Early differentiation and dynamic evolution of Mars – the geodynamical approach

Breuer D, Plesa A-C, Grott M, Tosi N, Maurice M, Ruedas T

Abstract

Isotopic anomalies in the Martian meteorites suggest the existence of several distinct geochemical re servoirs in the Martian interior that formed early and did not mix thereafter. Furthermore, petrological analysis of the meteorites suggests that rheologically significant amounts of water are present in the interior. We discuss the dynamical consequences of different thermo-chemical evolution scenarios, whether they can lead to the formation and preservation of mantle reservoirs, and what they tell us about the volatile distribution in the Martian interior.

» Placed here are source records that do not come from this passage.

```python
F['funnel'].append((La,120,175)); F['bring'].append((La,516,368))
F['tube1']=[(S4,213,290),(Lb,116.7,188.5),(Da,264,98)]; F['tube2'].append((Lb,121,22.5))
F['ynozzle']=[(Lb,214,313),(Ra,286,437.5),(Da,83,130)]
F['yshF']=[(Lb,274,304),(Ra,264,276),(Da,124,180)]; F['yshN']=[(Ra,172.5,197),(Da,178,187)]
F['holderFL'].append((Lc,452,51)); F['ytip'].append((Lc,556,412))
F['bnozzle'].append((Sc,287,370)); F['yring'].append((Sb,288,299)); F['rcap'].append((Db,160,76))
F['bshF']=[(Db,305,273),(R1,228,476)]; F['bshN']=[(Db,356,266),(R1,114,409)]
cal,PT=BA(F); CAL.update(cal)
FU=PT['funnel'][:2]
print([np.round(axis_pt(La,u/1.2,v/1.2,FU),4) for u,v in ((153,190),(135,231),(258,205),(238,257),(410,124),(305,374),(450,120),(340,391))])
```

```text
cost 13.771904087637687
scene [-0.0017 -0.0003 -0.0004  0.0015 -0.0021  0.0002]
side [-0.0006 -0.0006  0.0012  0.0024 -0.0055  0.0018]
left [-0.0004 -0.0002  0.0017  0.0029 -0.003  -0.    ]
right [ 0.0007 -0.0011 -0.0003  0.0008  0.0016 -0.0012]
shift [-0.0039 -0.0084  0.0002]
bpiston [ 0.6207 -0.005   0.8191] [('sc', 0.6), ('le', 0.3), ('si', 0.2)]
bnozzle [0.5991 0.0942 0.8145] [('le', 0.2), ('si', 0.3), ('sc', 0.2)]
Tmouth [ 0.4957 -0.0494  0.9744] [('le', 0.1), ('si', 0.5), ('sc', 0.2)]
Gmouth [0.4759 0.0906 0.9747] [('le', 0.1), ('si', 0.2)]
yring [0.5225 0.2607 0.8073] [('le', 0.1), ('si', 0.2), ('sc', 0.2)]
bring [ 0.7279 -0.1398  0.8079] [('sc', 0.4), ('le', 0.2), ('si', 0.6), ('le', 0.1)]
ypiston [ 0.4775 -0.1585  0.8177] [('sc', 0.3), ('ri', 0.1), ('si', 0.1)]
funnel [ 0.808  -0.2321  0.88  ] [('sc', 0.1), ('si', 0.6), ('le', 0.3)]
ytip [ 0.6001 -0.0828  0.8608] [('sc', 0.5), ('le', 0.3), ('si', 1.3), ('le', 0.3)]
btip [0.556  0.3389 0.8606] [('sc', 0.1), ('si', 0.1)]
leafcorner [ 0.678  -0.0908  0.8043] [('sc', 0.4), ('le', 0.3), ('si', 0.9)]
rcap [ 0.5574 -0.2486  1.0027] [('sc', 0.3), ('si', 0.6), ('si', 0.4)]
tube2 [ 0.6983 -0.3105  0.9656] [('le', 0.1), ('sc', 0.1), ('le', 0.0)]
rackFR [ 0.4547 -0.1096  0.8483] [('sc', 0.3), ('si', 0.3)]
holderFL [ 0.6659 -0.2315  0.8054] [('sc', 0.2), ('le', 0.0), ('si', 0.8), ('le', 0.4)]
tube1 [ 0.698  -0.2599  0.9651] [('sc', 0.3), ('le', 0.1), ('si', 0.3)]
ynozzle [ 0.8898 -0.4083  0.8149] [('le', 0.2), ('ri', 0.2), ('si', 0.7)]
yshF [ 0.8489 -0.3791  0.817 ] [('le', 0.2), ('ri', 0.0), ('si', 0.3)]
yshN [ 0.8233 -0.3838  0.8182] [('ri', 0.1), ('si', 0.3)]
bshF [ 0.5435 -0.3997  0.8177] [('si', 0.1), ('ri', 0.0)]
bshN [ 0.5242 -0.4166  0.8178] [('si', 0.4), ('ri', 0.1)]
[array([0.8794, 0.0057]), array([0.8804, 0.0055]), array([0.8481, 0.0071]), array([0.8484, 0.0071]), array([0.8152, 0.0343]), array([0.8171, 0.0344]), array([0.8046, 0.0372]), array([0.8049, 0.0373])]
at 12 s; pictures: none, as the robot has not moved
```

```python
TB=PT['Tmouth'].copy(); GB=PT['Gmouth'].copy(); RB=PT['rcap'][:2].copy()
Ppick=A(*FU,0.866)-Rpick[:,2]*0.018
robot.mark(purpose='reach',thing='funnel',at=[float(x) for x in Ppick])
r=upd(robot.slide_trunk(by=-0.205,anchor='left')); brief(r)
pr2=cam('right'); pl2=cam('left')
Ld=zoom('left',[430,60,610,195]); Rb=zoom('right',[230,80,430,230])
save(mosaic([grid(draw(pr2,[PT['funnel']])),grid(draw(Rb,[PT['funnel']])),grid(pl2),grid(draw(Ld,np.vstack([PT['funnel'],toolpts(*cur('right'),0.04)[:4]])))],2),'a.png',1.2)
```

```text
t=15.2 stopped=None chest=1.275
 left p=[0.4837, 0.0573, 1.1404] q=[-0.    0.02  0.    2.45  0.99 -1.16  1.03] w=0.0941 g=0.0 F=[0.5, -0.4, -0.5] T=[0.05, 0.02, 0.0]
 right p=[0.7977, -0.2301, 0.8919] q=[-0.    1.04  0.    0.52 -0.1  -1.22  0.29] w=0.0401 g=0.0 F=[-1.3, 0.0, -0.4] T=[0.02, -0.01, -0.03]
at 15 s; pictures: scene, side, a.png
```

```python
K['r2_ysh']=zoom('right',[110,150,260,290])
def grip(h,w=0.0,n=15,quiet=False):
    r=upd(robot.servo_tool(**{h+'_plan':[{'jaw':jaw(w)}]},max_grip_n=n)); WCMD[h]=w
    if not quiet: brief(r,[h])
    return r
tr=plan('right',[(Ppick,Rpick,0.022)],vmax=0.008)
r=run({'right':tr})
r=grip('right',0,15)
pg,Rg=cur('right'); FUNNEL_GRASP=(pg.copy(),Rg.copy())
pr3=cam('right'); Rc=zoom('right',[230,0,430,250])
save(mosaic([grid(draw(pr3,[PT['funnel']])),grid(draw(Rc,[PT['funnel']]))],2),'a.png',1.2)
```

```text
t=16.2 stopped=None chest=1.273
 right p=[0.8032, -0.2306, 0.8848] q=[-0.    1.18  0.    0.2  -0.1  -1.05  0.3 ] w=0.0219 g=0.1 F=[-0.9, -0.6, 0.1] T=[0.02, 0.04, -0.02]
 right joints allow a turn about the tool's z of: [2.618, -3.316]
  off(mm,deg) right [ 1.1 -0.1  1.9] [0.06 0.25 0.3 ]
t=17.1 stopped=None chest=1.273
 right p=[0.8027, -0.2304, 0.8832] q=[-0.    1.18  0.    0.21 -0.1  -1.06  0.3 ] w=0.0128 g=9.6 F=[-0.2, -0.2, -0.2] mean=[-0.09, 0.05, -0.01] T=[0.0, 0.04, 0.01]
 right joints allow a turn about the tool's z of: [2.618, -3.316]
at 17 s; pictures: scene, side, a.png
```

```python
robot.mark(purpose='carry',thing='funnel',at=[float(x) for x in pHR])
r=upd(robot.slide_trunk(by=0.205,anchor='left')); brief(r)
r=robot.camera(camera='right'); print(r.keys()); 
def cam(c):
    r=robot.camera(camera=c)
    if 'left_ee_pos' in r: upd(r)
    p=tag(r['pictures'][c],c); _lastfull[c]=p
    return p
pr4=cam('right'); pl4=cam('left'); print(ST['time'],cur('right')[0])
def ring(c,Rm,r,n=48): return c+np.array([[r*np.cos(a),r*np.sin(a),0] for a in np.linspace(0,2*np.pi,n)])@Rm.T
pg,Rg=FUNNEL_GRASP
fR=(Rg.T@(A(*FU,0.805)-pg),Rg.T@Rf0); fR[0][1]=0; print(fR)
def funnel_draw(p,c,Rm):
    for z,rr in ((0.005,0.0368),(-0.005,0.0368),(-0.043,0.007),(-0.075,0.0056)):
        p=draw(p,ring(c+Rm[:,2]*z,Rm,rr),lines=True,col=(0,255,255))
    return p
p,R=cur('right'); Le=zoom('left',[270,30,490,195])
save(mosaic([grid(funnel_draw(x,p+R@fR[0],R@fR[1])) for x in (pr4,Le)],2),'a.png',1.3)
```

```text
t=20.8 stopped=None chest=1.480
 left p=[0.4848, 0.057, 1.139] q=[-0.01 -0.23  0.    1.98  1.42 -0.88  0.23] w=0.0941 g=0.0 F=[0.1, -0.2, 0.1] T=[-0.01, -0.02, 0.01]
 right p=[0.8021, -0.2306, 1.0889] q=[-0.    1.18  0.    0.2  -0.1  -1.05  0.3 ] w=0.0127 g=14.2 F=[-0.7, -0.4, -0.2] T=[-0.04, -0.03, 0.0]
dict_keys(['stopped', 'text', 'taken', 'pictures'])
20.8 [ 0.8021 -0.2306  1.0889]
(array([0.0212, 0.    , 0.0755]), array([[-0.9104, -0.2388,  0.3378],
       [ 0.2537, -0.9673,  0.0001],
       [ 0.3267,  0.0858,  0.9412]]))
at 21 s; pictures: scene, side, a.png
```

Reservoirs can form as a result of partial melting that induces a density change in the depleted mantle with respect to its primordial composition. However, efficient mantle mixing prevents these reservoirs from being preserved unless they are located in the stagnant lid or in the lower volatile-rich mantle. Alternatively, reservoirs could be formed during fractional crystallization of a magma ocean. In this case, however, the mantle would likely end up being stably stratified as a result of the global overturn of the unstable density distribution attained at the end of the crystallization sequence. This effect could be reduced if convection and mixing starts during magma ocean solidification. Depending on the resulting density contrast, little secondary crust would be produced and the lithosphere would be cool and dry, in contrast to observations. Therefore, reservoir formation by partial melting seems to be best compatible with current constraints, although survival of primordial reservoirs continues to be problematic.